Mosque in Rosetta, Egypt

The Mosque of Zaghloul (مسجد زغلول), also known as the Zaghloul Mosque, is a mosque in Rosetta, in the Beheira Governorate of Egypt. It is named after its founder, a Mamluk named Zaghloul, who is buried inside. It is the oldest mosque in Rosetta, as well as its largest.

== History ==
The mosque was built in 1587 by Zaghloul, a Mamluk who was owned by a prince named Sayyid Harun. Like many mosques at the time, it was a center of science, religion, and national movements, which made it influence the events of the city during this period. The mosque was catalyst for popular resistance against the French campaign in Egypt in 1801, and also had an important role in the battle of Rashid during the Alexandria expedition of 1807. As the British army invaded Rosetta from Alexandria, the 700-man garrison in Rosetta awaited a signal to attack the incoming British soldiers, when the muezzin (the caller to prayer), under the orders of the governor of Rosetta Ali Bey Al-Selaniki and Sheikh Hassan Crete, chanted from the minaret of the mosque: 'Allah Akbar! (God is great) For jihad!', which alerted the garrison that now was the time to strike. Rashid's garrison fire broke out from all over the city, and the battle ended with the British defeated.

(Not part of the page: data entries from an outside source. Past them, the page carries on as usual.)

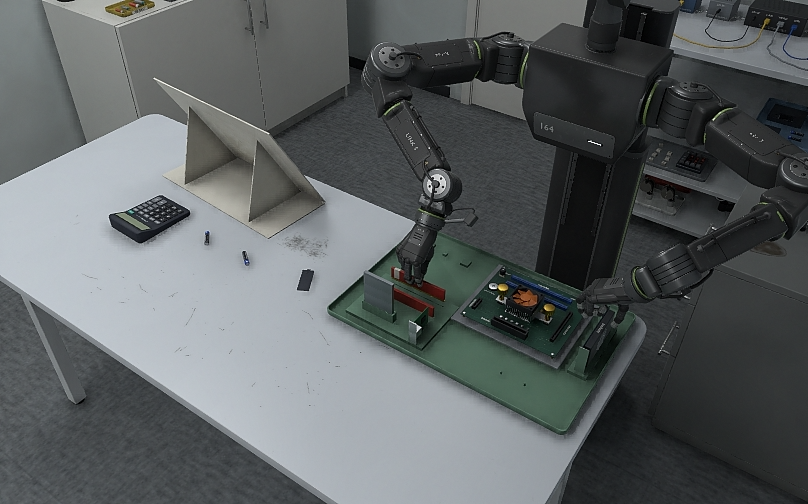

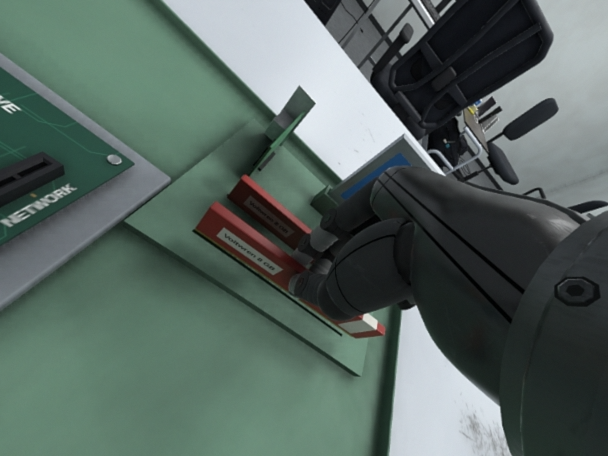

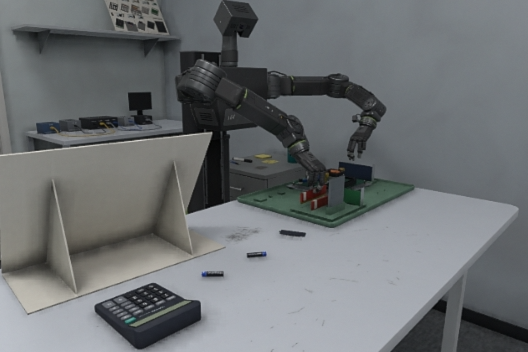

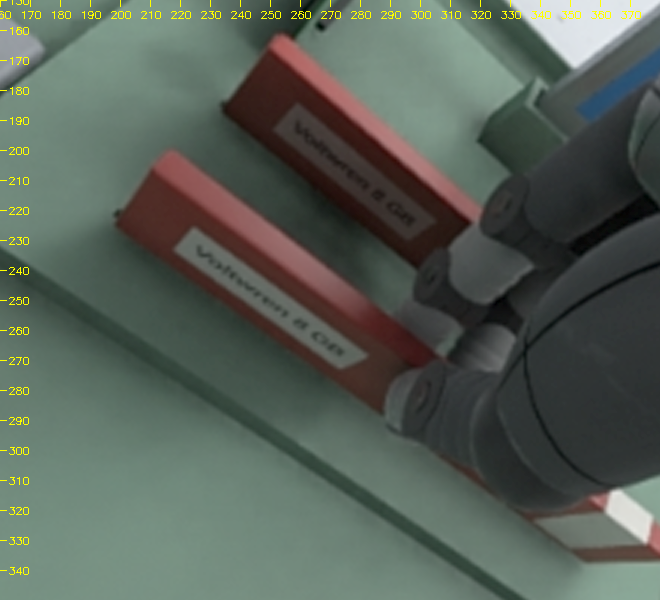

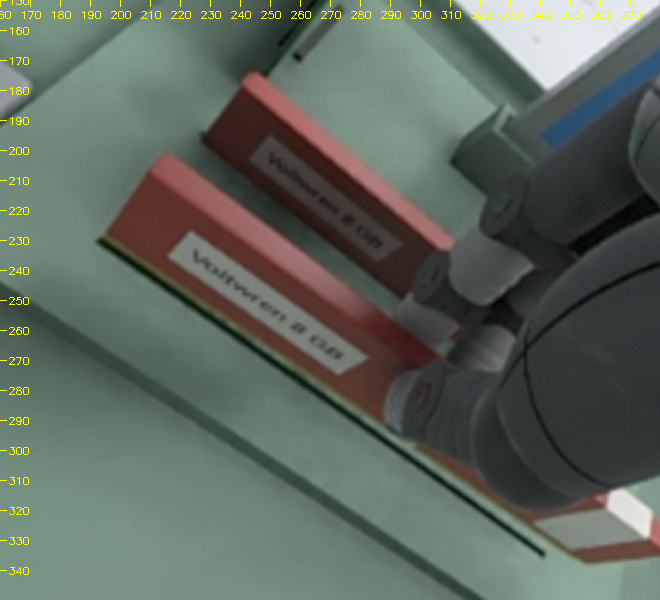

The mosque has been renovated several times, the latest of which was in 2015.

== Architecture ==
The mosque is approximately 5300 m2, and is divided into two sections which are separated by a brick wall: the western section, which contains an open-air courtyard and marble columns, and the eastern section. The mosque is adorned with two mihrabs: one in the eastern section, semi-circular and decorated with carved brick, and the other in the western section, featuring a pointed arch. Additionally, there is a wooden minbar. The mosque measures 90 m long and 48 m wide. It contains 99 columns made of marble, and displays a vast number of small domes in the Ottoman style.